Au premier niveau de cette façade ouest, les encadrements de la porte du logis et la baie boutiquière sont en pierre de taille de grès bouchardée à arêtes layées, avec linteau droit monolithe ; ils possèdent un piédroit commun. La base des piédroits, légèrement plus large et saillante, est ornée d'un décor de petite arcade cintrée. Sur le piédroit nord, ce décor est remplacé par une aération fermée par une grille en ferronnerie, artifice discret assurant la ventilation du second étage de soubassement. La porte du logis est équipée d'une menuiserie à panneaux moulurés, avec un heurtoir en ferronnerie ; elle surmontée d'une imposte vitrée en menuiserie. Les menuiseries de la baie boutiquière possèdent un soubassement mouluré et une partie supérieure vitrée.
Elévation ouest, premier niveau. Porte du logis et baie boutiquière ayant un piédroit commun.
Elévation ouest, premier niveau. Porte du logis, menuiserie moulurée et imposte vitrée en menuiserie.

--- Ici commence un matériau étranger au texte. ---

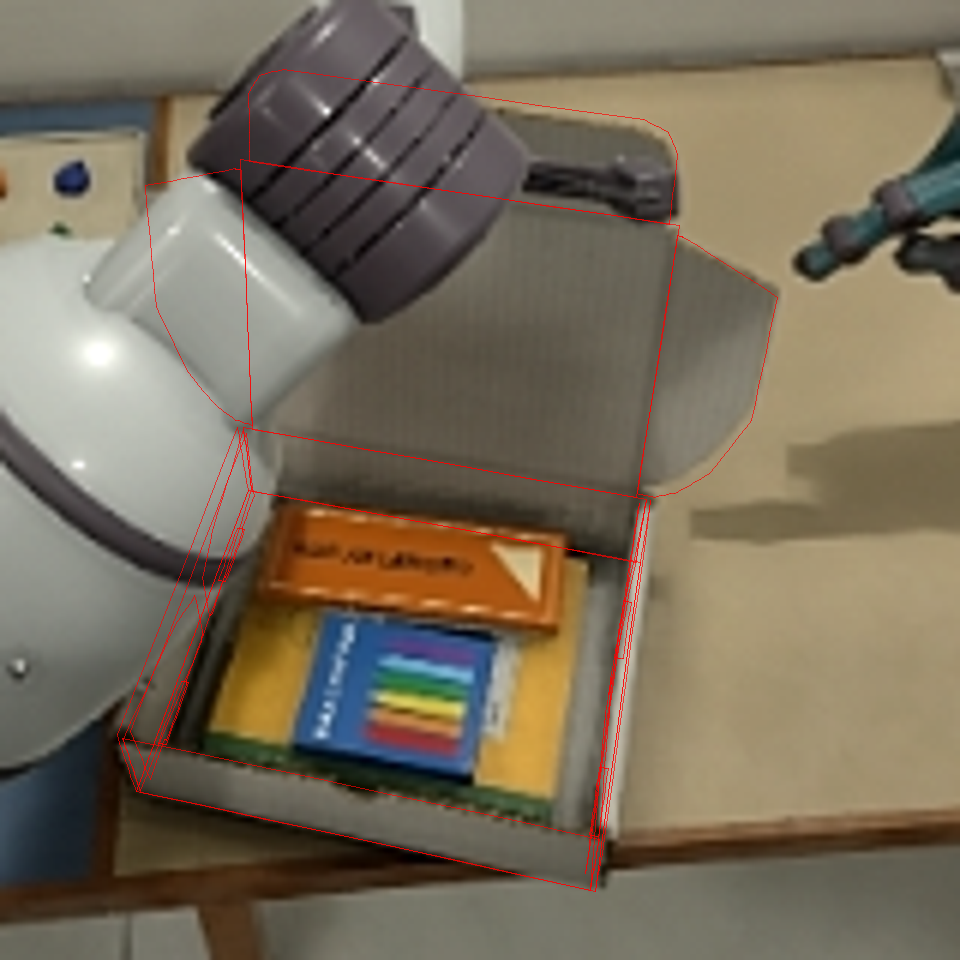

Au second niveau de l'élévation ouest, les encadrements des fenêtres sont façonnés au mortier, avec un appui saillant mouluré en ciment. Elles sont équipées de contrevents à planches croisées. Sur la façade est, les encadrements des fenêtres sont également en pierre de taille de grès mais avec une finition layée et un couvrement en arc segmentaire. La fenêtre du dernier niveau est équipée de contrevents à planches croisées. Au troisième niveau de cette élévation, l'encadrement de la large porte-fenêtre est façonné au mortier. Le balcon, peu saillant, est entièrement bâti en épaisses dalles de grès ; il dispose d'un garde-corps en ferronnerie à barreaux droits.
Le toit est à longs pans, avec une couverture en plaques ondulées de fibro-ciment recouvertes de tuiles creuses. Les avant-toits sont constitués de deux rangs de génoise. Ils sont peints, en blanc côté ouest et en jaune côté est.

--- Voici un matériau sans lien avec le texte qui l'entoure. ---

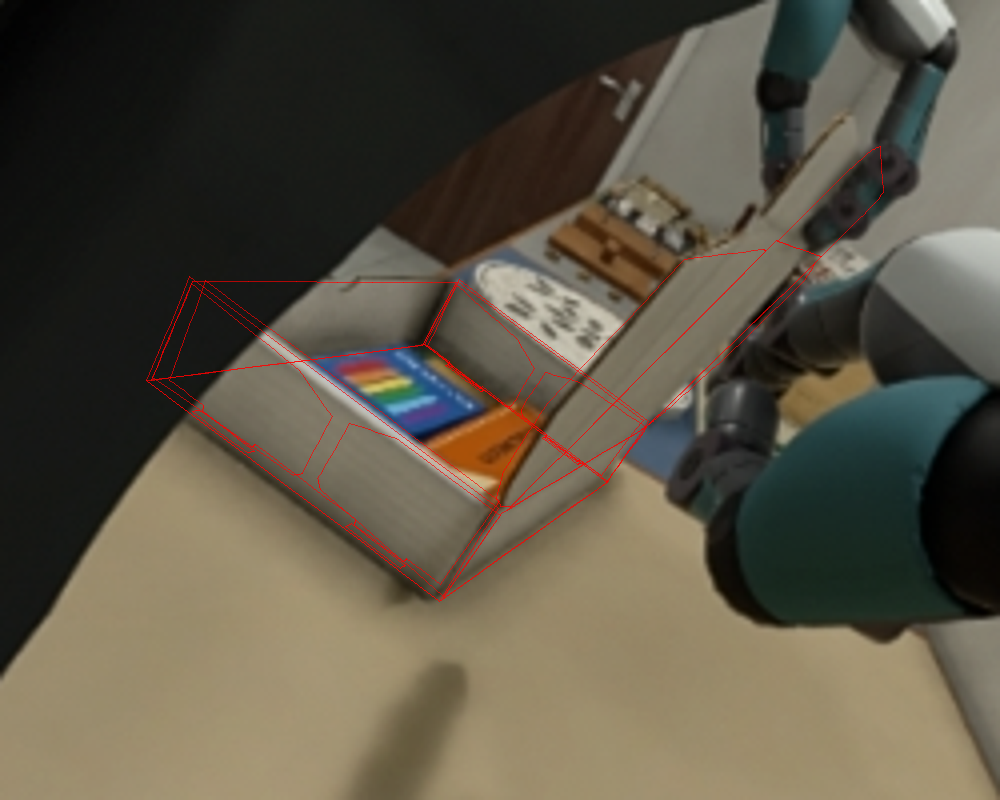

Elévation est, troisième niveau. Balcon sur grand monolithe de grès saillant.
Elévation est, quatrième niveau. Fenêtre avec encadrement en arc segmentaire, et avant-toit constitué de deux rangs de génoises peints en jaune.
Elévation ouest, second niveau. Fenêtre avec appui saillant en ciment et décor peint de faux encadrement, occultée par des contrevents en planches croisées.